Director Maria Aberg excelled when she brought us a hippy love-fest inspired production of As You Like It at the RSC last year.

This time she has reinterpreted this much bleaker John Webster play with its themes of love, lust and slaughter, transforming it from a Jacobean Italy into modern times.

The blood-filled production is truly gripping and at times desperately bleak. The action takes place on a bare stage and behind that sits a white glass lined room which is used to convey some of the most dramatic scenes of the play.

One moment it is the setting for a party, and then a brothel where a brutal killing takes place. There are dramatic poisonings one moment and Champagne quaffing the next and as curtains are drawn across it, you are left wondering what would be happening in the box next.

It is also utilised to great effect as a backdrop for film clips, which along with smart choreography and haunting melodies, encapsulate the strong themes of misogyny, power and lust which flow throughout.

The plot follows the tragic life of Vittoria, a sexual, lustful woman who loses interest in her husband and begins an affair with married Bracciano.

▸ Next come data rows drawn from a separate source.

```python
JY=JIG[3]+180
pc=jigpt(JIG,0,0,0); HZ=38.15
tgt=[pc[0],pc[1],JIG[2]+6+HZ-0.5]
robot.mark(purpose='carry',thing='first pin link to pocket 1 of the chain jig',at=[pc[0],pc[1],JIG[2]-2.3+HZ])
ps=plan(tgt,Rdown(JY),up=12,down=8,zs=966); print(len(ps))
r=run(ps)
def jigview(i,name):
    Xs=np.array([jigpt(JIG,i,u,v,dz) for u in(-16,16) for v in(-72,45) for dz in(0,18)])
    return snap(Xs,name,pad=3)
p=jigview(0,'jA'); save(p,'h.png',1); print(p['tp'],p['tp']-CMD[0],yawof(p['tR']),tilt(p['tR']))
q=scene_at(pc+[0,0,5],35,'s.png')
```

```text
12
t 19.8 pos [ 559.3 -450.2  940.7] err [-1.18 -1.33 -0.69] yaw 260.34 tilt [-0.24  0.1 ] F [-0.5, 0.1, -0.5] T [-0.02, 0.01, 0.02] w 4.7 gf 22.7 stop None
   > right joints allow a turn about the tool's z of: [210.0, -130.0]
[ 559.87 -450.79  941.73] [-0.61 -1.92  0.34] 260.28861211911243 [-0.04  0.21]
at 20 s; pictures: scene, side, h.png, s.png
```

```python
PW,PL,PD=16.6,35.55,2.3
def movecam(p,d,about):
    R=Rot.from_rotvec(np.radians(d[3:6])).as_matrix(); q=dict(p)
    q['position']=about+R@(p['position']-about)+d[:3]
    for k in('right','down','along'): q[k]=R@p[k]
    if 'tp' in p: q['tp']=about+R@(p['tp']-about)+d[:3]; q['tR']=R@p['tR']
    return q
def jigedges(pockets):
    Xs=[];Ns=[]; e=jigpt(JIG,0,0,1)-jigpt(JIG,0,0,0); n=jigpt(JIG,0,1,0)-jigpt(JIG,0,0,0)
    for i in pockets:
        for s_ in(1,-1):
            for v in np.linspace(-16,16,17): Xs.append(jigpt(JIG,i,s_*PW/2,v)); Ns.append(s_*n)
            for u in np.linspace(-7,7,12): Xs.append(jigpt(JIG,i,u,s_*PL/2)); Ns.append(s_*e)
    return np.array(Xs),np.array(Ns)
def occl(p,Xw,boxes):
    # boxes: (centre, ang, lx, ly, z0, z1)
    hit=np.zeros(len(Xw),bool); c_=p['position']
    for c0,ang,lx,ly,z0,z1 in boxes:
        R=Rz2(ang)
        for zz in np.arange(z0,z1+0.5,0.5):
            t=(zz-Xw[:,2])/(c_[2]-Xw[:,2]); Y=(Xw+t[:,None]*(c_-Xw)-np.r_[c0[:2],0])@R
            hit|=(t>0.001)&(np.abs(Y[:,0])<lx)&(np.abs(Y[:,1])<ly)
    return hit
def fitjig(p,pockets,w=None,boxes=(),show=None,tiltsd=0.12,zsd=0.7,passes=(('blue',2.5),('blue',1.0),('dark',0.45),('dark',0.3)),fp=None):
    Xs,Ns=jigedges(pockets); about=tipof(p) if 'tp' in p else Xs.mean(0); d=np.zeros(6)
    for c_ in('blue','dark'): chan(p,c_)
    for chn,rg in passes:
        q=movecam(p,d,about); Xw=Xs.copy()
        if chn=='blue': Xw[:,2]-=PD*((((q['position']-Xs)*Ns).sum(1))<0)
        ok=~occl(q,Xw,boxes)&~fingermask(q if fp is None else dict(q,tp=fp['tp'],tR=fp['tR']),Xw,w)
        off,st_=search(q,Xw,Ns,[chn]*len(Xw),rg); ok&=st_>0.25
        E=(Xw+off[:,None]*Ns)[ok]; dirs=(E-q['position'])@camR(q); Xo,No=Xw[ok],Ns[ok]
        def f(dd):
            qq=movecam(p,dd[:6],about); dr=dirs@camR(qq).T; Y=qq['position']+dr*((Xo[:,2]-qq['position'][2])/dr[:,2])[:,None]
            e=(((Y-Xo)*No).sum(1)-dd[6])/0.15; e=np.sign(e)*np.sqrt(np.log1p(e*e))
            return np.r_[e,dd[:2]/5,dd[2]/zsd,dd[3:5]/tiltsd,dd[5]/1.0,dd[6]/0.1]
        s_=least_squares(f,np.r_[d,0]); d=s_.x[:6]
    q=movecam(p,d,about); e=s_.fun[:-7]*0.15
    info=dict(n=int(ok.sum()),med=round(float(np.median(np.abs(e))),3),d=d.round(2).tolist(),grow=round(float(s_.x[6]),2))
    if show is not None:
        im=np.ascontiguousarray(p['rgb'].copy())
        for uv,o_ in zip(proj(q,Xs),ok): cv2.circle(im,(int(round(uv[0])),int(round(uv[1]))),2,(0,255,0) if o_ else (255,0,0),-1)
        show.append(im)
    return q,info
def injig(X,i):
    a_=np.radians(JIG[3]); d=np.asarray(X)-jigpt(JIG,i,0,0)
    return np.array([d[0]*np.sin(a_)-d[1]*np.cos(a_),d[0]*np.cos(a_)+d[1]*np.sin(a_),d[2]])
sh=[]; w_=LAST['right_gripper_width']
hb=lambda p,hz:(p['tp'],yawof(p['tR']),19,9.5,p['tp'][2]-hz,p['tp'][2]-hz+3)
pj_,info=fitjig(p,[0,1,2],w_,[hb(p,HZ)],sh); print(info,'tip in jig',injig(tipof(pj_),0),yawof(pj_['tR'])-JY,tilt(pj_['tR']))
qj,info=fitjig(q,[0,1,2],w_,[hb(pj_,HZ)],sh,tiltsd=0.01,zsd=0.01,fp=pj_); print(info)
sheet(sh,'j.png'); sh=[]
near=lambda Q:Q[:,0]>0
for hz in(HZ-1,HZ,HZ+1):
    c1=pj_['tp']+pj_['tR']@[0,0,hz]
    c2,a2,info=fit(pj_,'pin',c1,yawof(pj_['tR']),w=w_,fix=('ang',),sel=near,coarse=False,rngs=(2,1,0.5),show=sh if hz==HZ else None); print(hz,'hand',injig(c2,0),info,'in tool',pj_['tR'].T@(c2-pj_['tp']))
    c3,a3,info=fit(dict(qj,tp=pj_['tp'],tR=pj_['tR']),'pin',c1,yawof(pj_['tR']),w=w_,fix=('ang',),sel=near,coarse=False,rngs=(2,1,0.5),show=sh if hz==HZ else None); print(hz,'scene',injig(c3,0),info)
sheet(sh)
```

Together they plot murder and as their families intervene, the blood shed begins.

In this adaption Vittoria’s scheming brother Flaminio is a woman, emphasising that women too can adopt a misogynistic persona in an ill-conceived attempt to get further in life in a male-dominated world.

Laura Elphinstone as an androgynous Flaminio who plots murder and destroys the lives of those around her, commands the stage in this role, her dynamic speeches enthralling.

And there is a strong cast throughout but it is Kirsty Bushell as the alluring and tragic Vittoria who is most outstanding as she transforms from a confident and brash femme fatalle clad in heels, fake blonde wig and glittery dress to an oppressed, abused woman in a more naked, natural form.

Her pleas to the cardinal during her trial were particularly moving and provided a reminder as to how women around the world are still suffering the same condemnations because of their sexuality today.

This was edge-of-the-seat theatre from beginning to end and the strongest production to come out of the RSC’s Roaring Girls season so far.